La France, soucieuse de préserver ses relations avec l’Arabie saoudite, se montre d’une extrême prudence dans l’affaire Jamal Khashoggi, jugeant prématuré de tirer des conclusions et tardant à annoncer des sanctions.
L’enquête sur le meurtre de l’éditorialiste saoudien, critique du royaume, tourne depuis le début autour d’une question brûlante : dans quelle mesure le puissant prince héritier Mohammed ben Salmane (dit « MBS ») est-il impliqué ?
Pour l’instant, la France se borne à dire que « toute la vérité » doit être établie sur « les circonstances et les responsables » et qu’aujourd’hui « le compte n’y est pas ».
Contrairement aux Etats-Unis et à l’Allemagne, elle n’a encore pris aucune sanction contre la vingtaine de suspects soupçonnés d’être impliqués dans le meurtre.
Le ministre des Affaires étrangères Jean-Yves Le Drian a certes promis lundi des sanctions « très rapidement » mais aussi souligné que la France devait encore « se faire une opinion ».
« La position, c’est de dire +attendons les résultats de l’enquête+. Or manifestement l’enquête va être diligentée par les Saoudiens eux-mêmes.
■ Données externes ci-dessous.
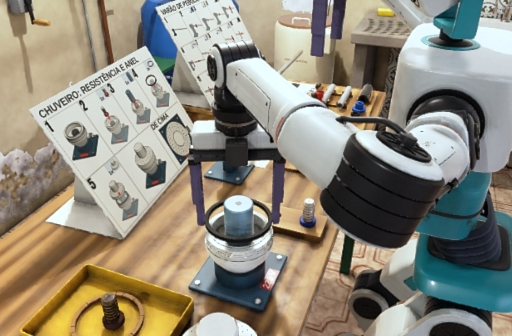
Il est clair qu’elle n’impliquera pas MBS », considère Denis Bauchard, un ancien diplomate spécialiste du Moyen-Orient à l’Institut français des relations internationales (Ifri).
– Un « pays stratégique » –
Prenant le contrepied de la Turquie, qui joue aussi sa propre partition dans cette affaire, la France a estimé le 15 novembre que l’enquête saoudienne allait « dans le bon sens » avec l’annonce du renvoi de suspects devant la justice.
Le procureur général saoudien a alors inculpé 11 personnes et requis la peine de mort contre cinq d’entre elles, mais totalement dédouané le prince héritier.
Le président Emmanuel Macron a refusé d’emboîter le pas à la chancelière allemande Angela Merkel, qui a décrété un embargo sur les ventes d’armes à l’Arabie tant que les dessous du meurtre ne seraient pas éclaircis, allant même jusqu’à la taxer de « démagogie » avant de convenir avec elle d’une plus grande « coordination sur le sujet ».
Le dirigeant français a alors rappelé l’importance de l’alliance avec l’Arabie saoudite pour la France et les autres pays occidentaux, qu’il s’agisse d’équilibre régional face à l’Iran, de coopération militaire ou de fourniture de pétrole.
« L’Arabie saoudite est un pays stratégique dans la géopolitique mondiale (…) Beaucoup s’interrogent sur la montée du prix du pétrole. Qu’ils s’interrogent aussi sur les conséquences qu’ils promeuvent » en menaçant Ryad, relevait le chef de l’Etat français fin octobre.
Pour ces mêmes raisons, le président américain Donald Trump a refusé mardi de remettre en question la relation « inébranlable » entre Washington et Ryad, même s’il n’a pas exclu une implication de MBS.
– Arrêter « les frais » au Yémen –
« Paradoxalement on n’a pas beaucoup de contrats importants en cours, sauf peut-être Total, mais on ne veut pas insulter l’avenir », explique Denis Bauchard à l’AFP, notant que la France est « plutôt marginalisée » depuis l’arrivée de MBS au pouvoir.
Un des hauts responsables limogés à la suite de cette affaire, le général Ahmed al-Assiri, numéro deux du Renseignement saoudien, avait en outre ses entrées en France, où il a étudié à la prestigieuse école militaire de Saint-Cyr.
Comme ses alliés occidentaux, la France fait en revanche désormais pression pour des pourparlers de paix au Yémen, où MBS a embourbé son pays dans une guerre sanglante face aux rebelles houthis soutenus par l’Iran.
« Il n’y aura pas de vainqueur dans cette guerre. Il faut arrêter les frais ! » martèle Jean-Yves Le Drian, qui hausse le ton sur ce sujet depuis l’affaire Khashoggi.
Depuis des mois, les organisations humanitaires internationales demandent à la France de cesser ses ventes d’armes à l’Arabie et aux Emirats arabes unis, soupçonnés de crimes de guerre au Yémen.